PREVIOUSLY at The Stand:

Janus (Part 1): The fix is in at the Supreme Court

Janus (Part 2): Get ready to defend your freedom

► From Governing — Will teacher strikes influence the Supreme Court’s union ruling? — “When unions are deprived of agency fees,” said David Franklin, Illinois’ solicitor general, “they tend to become more militant, more confrontational. They go out in search of short-term gains that they can bring back to their members and say, ‘Stick with us.’” The comments didn’t attract a lot of attention at the time, but they seem more salient in light of all the public-sector labor protests since.

► From The Nation — Regardless of how the Supreme Court rules in ‘Janus,’ labor needs to get more militant (by Michelle Chen) — Regardless of how the Court rules, teacher uprisings in West Virginia, Oklahoma, and Kentucky — all “right to work” states — suggest that organizing outside the law can be a politically effective tactic. The more oppressive the legal environment, the more public workers may feel they have no choice but to revolt. The rebel teachers were already restricted from collective bargaining and strike actions — pressured by eroding wages and punishing funding cuts, what leverage do educators have, as workers and citizens, other than simply refusing to work for a broken system? For public workers nationwide, the final verdict won’t be delivered in court but at work, and on the march in the public square.

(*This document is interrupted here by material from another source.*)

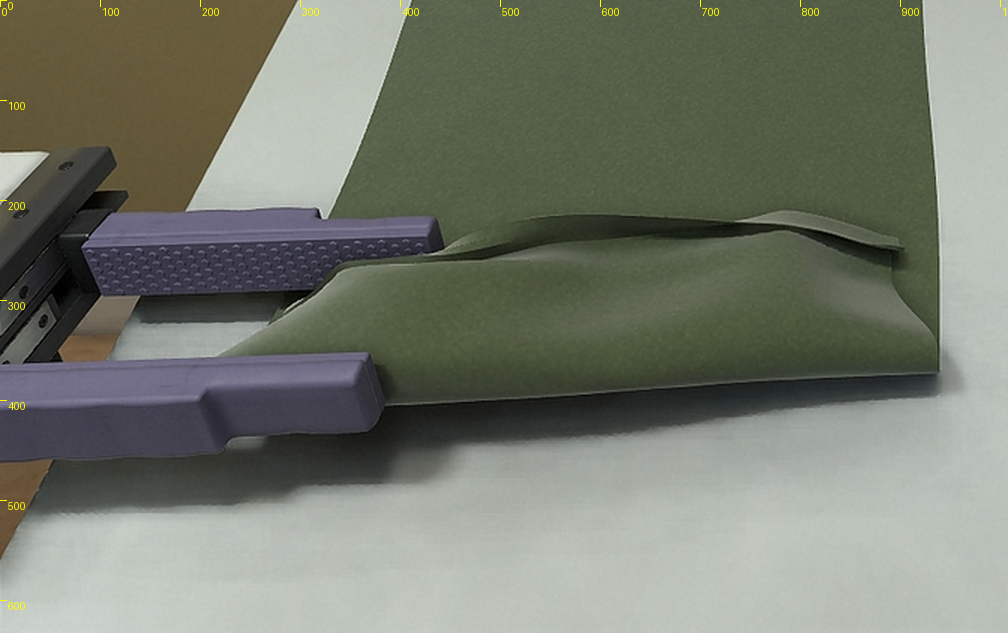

► In today’s Seattle Times — Officials identify worker who fell to his death at Sound Transit’s Bellevue job site — Walter R. Burrows, 63, was a longtime employee at Kiewit, the company building the elevated light rail on the Eastside.

► In today’s Spokesman-Review — Spokane’s first black firefighter dealt with racist harassment for years on the force — As Spokane’s first black firefighter, Lawrence Goncalves said he experienced and endured many acts of racial harassment by his white crew mates. From the day he started working in 1972 to an early retirement in 1988, he said he would often hear racial slurs, either directed at him or at black people walking down the street. There were nooses left in his locker, and even an instance where his co-workers dressed like Klansmen and stood near his bed.

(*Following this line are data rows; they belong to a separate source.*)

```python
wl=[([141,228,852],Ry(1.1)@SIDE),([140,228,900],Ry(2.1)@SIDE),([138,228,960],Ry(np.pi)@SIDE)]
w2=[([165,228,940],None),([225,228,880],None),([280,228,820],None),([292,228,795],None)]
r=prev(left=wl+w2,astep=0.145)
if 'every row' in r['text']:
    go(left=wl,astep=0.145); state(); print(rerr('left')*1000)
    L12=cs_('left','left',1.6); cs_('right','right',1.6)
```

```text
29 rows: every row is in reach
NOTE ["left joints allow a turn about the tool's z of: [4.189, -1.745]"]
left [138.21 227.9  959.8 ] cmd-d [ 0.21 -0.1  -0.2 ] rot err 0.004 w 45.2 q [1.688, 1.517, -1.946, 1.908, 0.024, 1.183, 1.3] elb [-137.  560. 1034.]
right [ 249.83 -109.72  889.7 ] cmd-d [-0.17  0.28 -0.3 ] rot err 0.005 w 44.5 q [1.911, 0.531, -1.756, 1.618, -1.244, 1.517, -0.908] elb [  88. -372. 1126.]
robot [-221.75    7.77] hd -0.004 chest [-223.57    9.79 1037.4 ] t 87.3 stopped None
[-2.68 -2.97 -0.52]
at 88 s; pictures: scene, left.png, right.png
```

► In the Spokesman-Review — Report finds harassment, bullying by 5 Spokane firefighters; accused push back on allegations — An investigation into complaints of bullying and sexual harassment at Spokane Fire Department Station 2 found five officials violated city policies. Yet the investigation is being criticized as one-sided and thus, incomplete, by those named in the report and the union that represents them.

► In today’s Seattle Times — 114,000 more people: Seattle now decade’s fastest-growing big city in all of U.S. — New census data show Seattle notched another year of impressive population gains in 2017. We’ve now outpaced Austin in rate of growth since the start of this decade, ballooning 18.7 percent, or 114,000 more people.

► In today’s Tri-City Herald — Look who is No. 2 behind Seattle for state’s highest wages — Weekly wages in the Tri-Cities rose to $1,068, and hourly wages to $29.67, up 3.8 percent over the prior year. The Seattle metro area, including Everett and Tacoma, is the only Washington metro area with higher average wages — $37 per hour.

► In today’s News Tribune — Pierce County leaders put up a good show for jobs (editorial) — Tuesday’s united front of Pierce County government, labor and economic leaders might be largely about public relations and good feelings. But it was a well-timed opportunity to renew the message that the South Sound is open for business.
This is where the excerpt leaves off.